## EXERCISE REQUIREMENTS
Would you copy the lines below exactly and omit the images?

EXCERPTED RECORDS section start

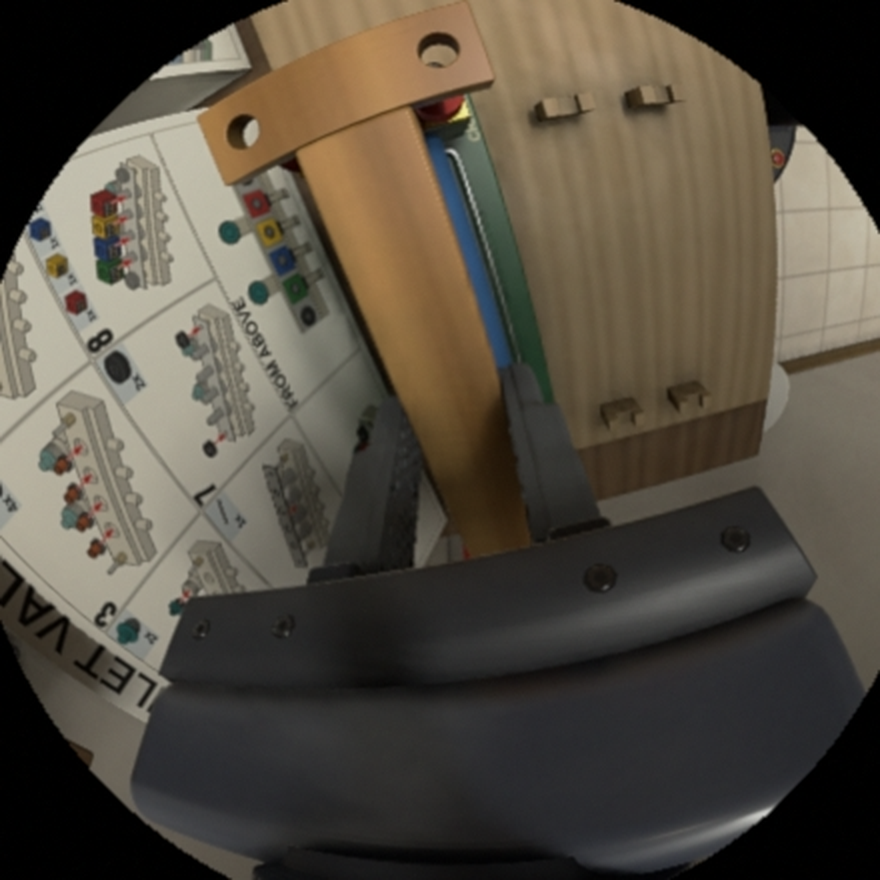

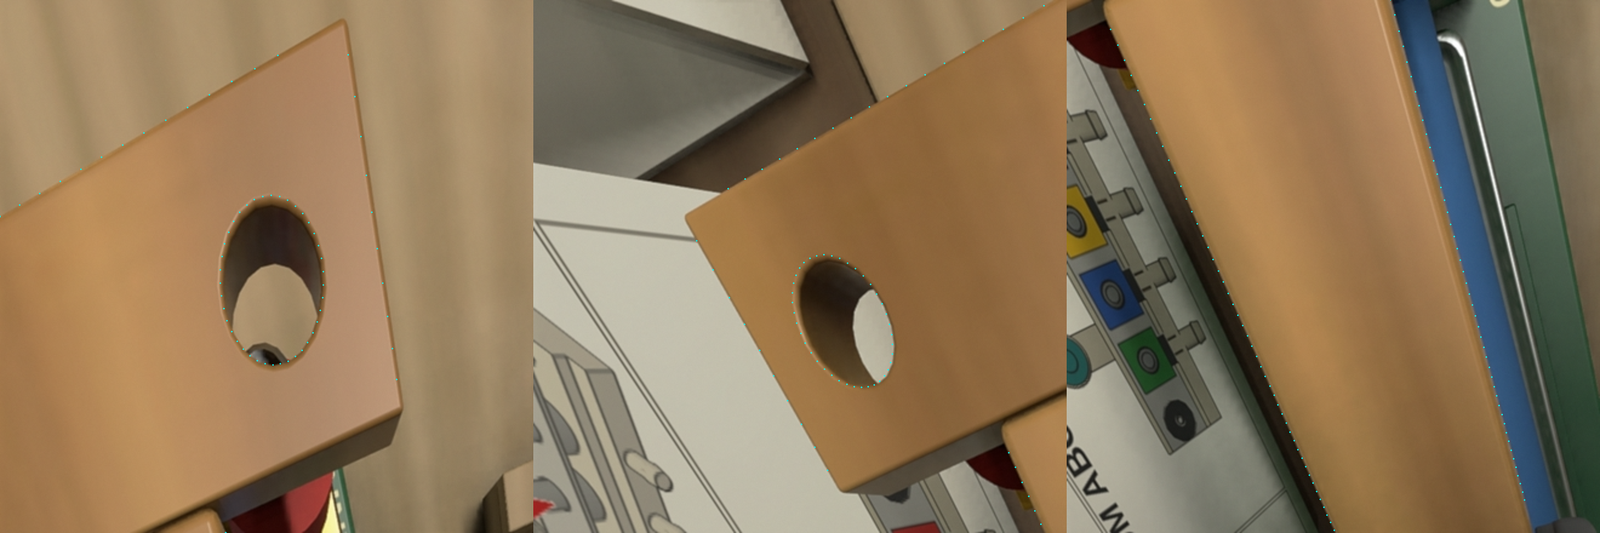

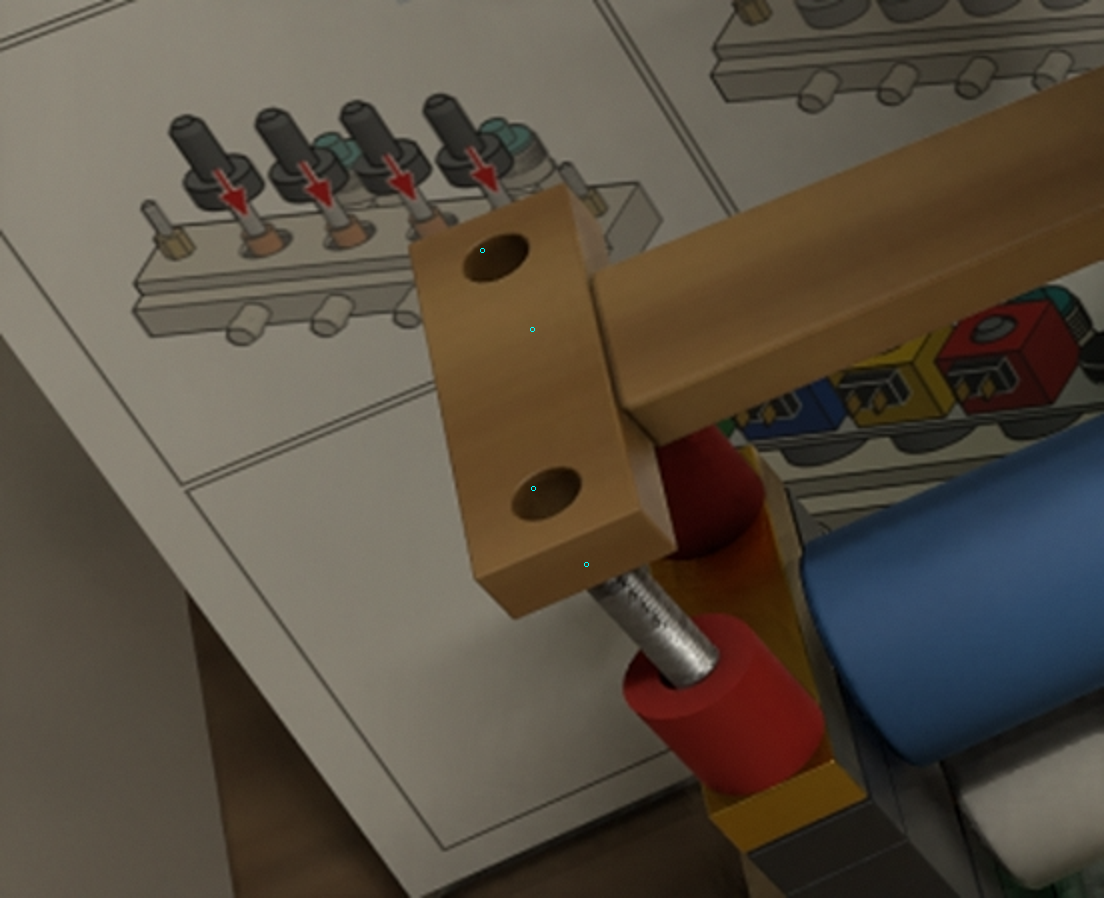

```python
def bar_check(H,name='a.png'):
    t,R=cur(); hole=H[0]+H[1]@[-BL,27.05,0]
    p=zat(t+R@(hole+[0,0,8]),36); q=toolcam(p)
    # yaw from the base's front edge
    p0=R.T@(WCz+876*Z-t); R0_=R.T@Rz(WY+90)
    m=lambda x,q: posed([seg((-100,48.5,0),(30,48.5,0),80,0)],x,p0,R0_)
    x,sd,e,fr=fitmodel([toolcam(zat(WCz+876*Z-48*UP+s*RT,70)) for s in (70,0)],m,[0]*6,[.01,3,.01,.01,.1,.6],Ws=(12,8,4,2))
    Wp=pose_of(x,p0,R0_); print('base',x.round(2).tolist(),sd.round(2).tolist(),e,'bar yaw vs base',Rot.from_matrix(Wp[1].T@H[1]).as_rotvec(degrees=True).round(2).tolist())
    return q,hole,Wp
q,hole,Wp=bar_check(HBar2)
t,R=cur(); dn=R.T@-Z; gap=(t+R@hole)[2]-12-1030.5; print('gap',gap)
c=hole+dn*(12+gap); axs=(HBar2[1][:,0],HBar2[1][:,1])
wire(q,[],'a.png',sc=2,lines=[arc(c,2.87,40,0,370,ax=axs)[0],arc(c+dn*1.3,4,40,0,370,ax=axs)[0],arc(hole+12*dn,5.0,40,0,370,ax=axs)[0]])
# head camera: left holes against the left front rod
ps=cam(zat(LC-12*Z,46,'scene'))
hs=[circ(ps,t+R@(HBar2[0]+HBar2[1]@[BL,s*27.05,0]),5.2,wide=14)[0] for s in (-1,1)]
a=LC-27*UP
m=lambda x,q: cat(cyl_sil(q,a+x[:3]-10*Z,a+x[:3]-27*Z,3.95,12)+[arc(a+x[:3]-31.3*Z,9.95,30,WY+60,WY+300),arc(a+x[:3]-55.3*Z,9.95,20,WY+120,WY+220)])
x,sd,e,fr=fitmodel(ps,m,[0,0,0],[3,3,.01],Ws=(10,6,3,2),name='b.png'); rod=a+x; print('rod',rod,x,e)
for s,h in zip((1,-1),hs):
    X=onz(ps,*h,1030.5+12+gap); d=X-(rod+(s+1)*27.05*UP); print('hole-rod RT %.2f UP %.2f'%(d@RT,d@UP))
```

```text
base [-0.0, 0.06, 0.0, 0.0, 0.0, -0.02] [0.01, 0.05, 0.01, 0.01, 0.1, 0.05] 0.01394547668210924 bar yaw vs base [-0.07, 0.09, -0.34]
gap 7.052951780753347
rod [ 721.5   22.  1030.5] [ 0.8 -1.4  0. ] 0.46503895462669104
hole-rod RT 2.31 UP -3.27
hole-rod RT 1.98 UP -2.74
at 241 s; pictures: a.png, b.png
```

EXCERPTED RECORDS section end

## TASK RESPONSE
```python
def bar_check(H,name='a.png'):
    t,R=cur(); hole=H[0]+H[1]@[-BL,27.05,0]
    p=zat(t+R@(hole+[0,0,8]),36); q=toolcam(p)
    # yaw from the base's front edge
    p0=R.T@(WCz+876*Z-t); R0_=R.T@Rz(WY+90)
    m=lambda x,q: posed([seg((-100,48.5,0),(30,48.5,0),80,0)],x,p0,R0_)
    x,sd,e,fr=fitmodel([toolcam(zat(WCz+876*Z-48*UP+s*RT,70)) for s in (70,0)],m,[0]*6,[.01,3,.01,.01,.1,.6],Ws=(12,8,4,2))
    Wp=pose_of(x,p0,R0_); print('base',x.round(2).tolist(),sd.round(2).tolist(),e,'bar yaw vs base',Rot.from_matrix(Wp[1].T@H[1]).as_rotvec(degrees=True).round(2).tolist())
    return q,hole,Wp
q,hole,Wp=bar_check(HBar2)
t,R=cur(); dn=R.T@-Z; gap=(t+R@hole)[2]-12-1030.5; print('gap',gap)
c=hole+dn*(12+gap); axs=(HBar2[1][:,0],HBar2[1][:,1])
wire(q,[],'a.png',sc=2,lines=[arc(c,2.87,40,0,370,ax=axs)[0],arc(c+dn*1.3,4,40,0,370,ax=axs)[0],arc(hole+12*dn,5.0,40,0,370,ax=axs)[0]])
# head camera: left holes against the left front rod
ps=cam(zat(LC-12*Z,46,'scene'))
hs=[circ(ps,t+R@(HBar2[0]+HBar2[1]@[BL,s*27.05,0]),5.2,wide=14)[0] for s in (-1,1)]
a=LC-27*UP
m=lambda x,q: cat(cyl_sil(q,a+x[:3]-10*Z,a+x[:3]-27*Z,3.95,12)+[arc(a+x[:3]-31.3*Z,9.95,30,WY+60,WY+300),arc(a+x[:3]-55.3*Z,9.95,20,WY+120,WY+220)])
x,sd,e,fr=fitmodel(ps,m,[0,0,0],[3,3,.01],Ws=(10,6,3,2),name='b.png'); rod=a+x; print('rod',rod,x,e)
for s,h in zip((1,-1),hs):
    X=onz(ps,*h,1030.5+12+gap); d=X-(rod+(s+1)*27.05*UP); print('hole-rod RT %.2f UP %.2f'%(d@RT,d@UP))
```

```text
base [-0.0, 0.06, 0.0, 0.0, 0.0, -0.02] [0.01, 0.05, 0.01, 0.01, 0.1, 0.05] 0.01394547668210924 bar yaw vs base [-0.07, 0.09, -0.34]
gap 7.052951780753347
rod [ 721.5   22.  1030.5] [ 0.8 -1.4  0. ] 0.46503895462669104
hole-rod RT 2.31 UP -3.27
hole-rod RT 1.98 UP -2.74
at 241 s; pictures: a.png, b.png
```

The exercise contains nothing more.